Festival international de musique de Sarrebourg (Moselle), du 5 au 13 juillet. Pour sa 21e édition, le festival offre plus de 40 concerts et rencontres musicales autour des « musiques funèbres et des passions ». La nouvelle version de la « Passion selon saint Jean », de Bach, proposée par La Chapelle Rhénane sera un moment particulièrement attendu. La Grande Écurie et la Chambre du Roy, les Jeunes Musiciens Baroques du Paraguay, le tout jeune ensemble des Traversées baroques ou la Colombina sont également au programme. Le 13 juillet, la fastueuse Royale Compañia de Opera de Camara proposera la restitution de l'opéra « Artaxerxès » dans les ruines de la villa gallo-romaine de Saint-Ulrich. (03.87.03.19.33)

PARIS / ÎLE-DE-FRANCE

Solidays, du 4 au 6 juillet à l'hippodrome de Longchamp - Belle affiche pour la dixième édition du festival militant contre le sida, avec le duo NTM, qui s'est reformé, Abd Al Malik, Renan Luce, Raphaël, Yael Naim, Cali, Micky Green, Gossip, Richie Havens, IAM, Laurent Garnier, Midnight Juggernauts, Vitalic, Cocoon ou Vampire Weekend.

Enghien Jazz Festival, du 2 au 6 juillet - Le bluesman Buddy Guy, Terez Montcalm, John McLaughlin, Al Jarreau et Madeleine Peyroux sont au programme de cette édition 2008.

OUEST

Festival des Terre-Neuvas de Bobital, du 4 au 6 juillet - Le festival affiche pour sa 11e édition une légende du punk avec les Sex Pistols, mais aussi The Pogues, The Verves, Boy George, Scorpions, Deportivo, Cali, Massilia Sound System ou encore Alain Bashung, qui mettront le feu au petit village breton.

Festival de Poupet à Saint-Malo-du-Bois, du 4 juillet au 1er août - Cette 22e édition attend plus de 40.000 spectateurs avec 35 concerts en 15 dates, de Yael Naim à James Blunt en passant par Bernard Lavilliers, Pink Martini, Matmatah ou encore Vanessa Paradis et, en clôture, la RFM Party 80, avec Dominique Dupuis et Loreena McKennitt. (Pass de 80 à 130 euros. Renseignements au 02.51.65.11.32 )

Les Tombées de la nuit à Rennes du 1er au 6 juillet - Au programme, une trentaine de spectacles décalés ou insolites, dont dix créations, dans plusieurs lieux publics de Rennes. « Tabù », spectacle de « cirque aérien spectaculaire et excentrique à 360 degrés », sera notamment offert pour la première fois en France par les Gallois de Nofit State Circus.

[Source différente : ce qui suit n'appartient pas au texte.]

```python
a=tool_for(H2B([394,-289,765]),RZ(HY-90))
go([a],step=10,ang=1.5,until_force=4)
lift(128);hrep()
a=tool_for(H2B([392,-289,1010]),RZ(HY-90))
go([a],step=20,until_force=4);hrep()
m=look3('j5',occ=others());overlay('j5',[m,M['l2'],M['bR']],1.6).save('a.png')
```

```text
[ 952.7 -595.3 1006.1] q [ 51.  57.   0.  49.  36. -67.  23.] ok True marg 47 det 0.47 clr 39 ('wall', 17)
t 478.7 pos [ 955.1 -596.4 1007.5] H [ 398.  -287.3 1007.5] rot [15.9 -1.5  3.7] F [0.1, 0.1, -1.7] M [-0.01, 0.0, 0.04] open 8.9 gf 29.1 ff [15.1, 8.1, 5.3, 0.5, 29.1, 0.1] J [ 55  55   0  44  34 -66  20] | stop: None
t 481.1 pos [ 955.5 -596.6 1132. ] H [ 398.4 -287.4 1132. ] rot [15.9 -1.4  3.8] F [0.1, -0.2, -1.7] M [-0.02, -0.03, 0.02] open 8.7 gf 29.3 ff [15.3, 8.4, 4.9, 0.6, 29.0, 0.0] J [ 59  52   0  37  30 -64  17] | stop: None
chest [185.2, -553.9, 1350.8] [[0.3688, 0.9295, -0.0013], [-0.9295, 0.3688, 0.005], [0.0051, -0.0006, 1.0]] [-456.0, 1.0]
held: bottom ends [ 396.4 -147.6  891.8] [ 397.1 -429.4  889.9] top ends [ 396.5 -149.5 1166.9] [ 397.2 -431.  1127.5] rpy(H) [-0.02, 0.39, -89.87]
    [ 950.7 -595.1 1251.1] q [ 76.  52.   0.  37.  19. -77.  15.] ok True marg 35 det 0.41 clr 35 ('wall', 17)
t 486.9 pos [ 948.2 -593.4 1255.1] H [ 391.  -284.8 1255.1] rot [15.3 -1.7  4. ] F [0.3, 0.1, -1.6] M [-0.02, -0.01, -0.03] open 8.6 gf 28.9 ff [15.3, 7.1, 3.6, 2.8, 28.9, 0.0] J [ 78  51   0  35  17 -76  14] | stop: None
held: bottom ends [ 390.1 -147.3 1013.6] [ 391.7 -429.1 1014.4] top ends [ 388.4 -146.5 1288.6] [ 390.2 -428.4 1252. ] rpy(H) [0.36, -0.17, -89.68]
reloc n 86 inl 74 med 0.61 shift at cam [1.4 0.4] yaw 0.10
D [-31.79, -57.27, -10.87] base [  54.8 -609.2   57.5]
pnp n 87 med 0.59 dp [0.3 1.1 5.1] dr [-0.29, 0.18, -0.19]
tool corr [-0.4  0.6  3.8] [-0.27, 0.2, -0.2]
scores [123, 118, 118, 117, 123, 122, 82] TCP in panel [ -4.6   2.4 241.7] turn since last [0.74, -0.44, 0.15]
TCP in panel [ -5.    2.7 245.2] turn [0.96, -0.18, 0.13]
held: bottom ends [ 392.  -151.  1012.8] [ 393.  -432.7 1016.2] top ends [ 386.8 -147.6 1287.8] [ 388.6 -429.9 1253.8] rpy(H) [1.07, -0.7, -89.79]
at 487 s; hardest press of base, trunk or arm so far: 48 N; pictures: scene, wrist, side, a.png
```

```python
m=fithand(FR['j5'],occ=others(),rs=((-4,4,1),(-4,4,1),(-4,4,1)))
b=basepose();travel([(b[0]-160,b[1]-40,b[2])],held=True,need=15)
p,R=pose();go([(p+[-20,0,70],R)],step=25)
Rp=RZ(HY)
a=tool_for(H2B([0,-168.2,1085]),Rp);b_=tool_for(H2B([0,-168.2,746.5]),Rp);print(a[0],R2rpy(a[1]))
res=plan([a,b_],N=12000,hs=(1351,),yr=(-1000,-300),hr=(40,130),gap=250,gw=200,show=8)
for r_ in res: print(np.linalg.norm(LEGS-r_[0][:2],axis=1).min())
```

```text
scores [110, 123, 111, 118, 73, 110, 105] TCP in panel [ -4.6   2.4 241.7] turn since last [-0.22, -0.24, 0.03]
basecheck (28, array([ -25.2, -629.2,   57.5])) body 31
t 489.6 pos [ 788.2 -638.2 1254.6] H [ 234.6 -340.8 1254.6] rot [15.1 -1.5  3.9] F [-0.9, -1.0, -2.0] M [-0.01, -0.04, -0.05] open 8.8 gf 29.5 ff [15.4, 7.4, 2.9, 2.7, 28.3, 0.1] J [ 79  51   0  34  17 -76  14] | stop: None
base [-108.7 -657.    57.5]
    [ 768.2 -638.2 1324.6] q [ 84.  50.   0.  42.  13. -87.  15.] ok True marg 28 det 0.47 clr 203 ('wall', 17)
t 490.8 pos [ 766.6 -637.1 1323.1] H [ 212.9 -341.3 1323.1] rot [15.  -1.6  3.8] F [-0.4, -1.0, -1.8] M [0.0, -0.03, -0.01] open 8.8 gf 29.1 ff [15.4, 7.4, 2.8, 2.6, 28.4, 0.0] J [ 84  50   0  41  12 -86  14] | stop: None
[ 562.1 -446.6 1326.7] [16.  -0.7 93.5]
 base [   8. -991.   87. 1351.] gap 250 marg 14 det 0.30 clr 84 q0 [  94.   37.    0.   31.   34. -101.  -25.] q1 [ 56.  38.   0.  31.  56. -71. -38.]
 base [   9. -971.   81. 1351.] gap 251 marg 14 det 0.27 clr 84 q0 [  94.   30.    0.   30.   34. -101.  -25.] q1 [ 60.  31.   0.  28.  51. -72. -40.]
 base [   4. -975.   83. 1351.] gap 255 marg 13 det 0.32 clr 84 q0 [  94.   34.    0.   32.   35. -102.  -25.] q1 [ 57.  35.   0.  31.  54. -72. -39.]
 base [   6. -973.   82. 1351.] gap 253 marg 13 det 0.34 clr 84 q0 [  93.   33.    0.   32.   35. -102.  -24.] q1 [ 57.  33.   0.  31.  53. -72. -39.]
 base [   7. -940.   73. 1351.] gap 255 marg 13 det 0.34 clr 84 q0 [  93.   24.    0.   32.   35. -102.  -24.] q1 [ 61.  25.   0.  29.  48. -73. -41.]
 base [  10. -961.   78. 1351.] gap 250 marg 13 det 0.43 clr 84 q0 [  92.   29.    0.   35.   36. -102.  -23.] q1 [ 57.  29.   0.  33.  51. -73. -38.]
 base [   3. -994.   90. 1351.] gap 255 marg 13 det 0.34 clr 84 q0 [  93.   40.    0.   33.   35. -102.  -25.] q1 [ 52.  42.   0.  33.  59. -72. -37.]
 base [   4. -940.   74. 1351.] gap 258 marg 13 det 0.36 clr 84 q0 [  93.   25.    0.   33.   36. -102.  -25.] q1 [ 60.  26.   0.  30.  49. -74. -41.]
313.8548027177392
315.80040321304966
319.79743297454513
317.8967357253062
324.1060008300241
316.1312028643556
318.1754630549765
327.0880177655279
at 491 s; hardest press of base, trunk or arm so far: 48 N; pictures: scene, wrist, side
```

Festival Rayons frais à Tours, du 4 au 6 juillet - Le festival convie les Tourangeaux à partager gratuitement un souffle artistique, urbain, contemporain et pluridisciplinaire avec des spectacles de théâtre, de danse, de musique ainsi que des expositions.

Avoine Zone Blues, du 3 au 6 juillet - Pour sa 9e édition, le festival accueille l'Anglais John Mayall, les Blues Brothers, qui se produiront juste avant leur passage à L'Olympia à Paris, et Bernard Lavilliers. Le Jamaïcain Jimmy Cliff clôture le festival. (02.47.98.11.15)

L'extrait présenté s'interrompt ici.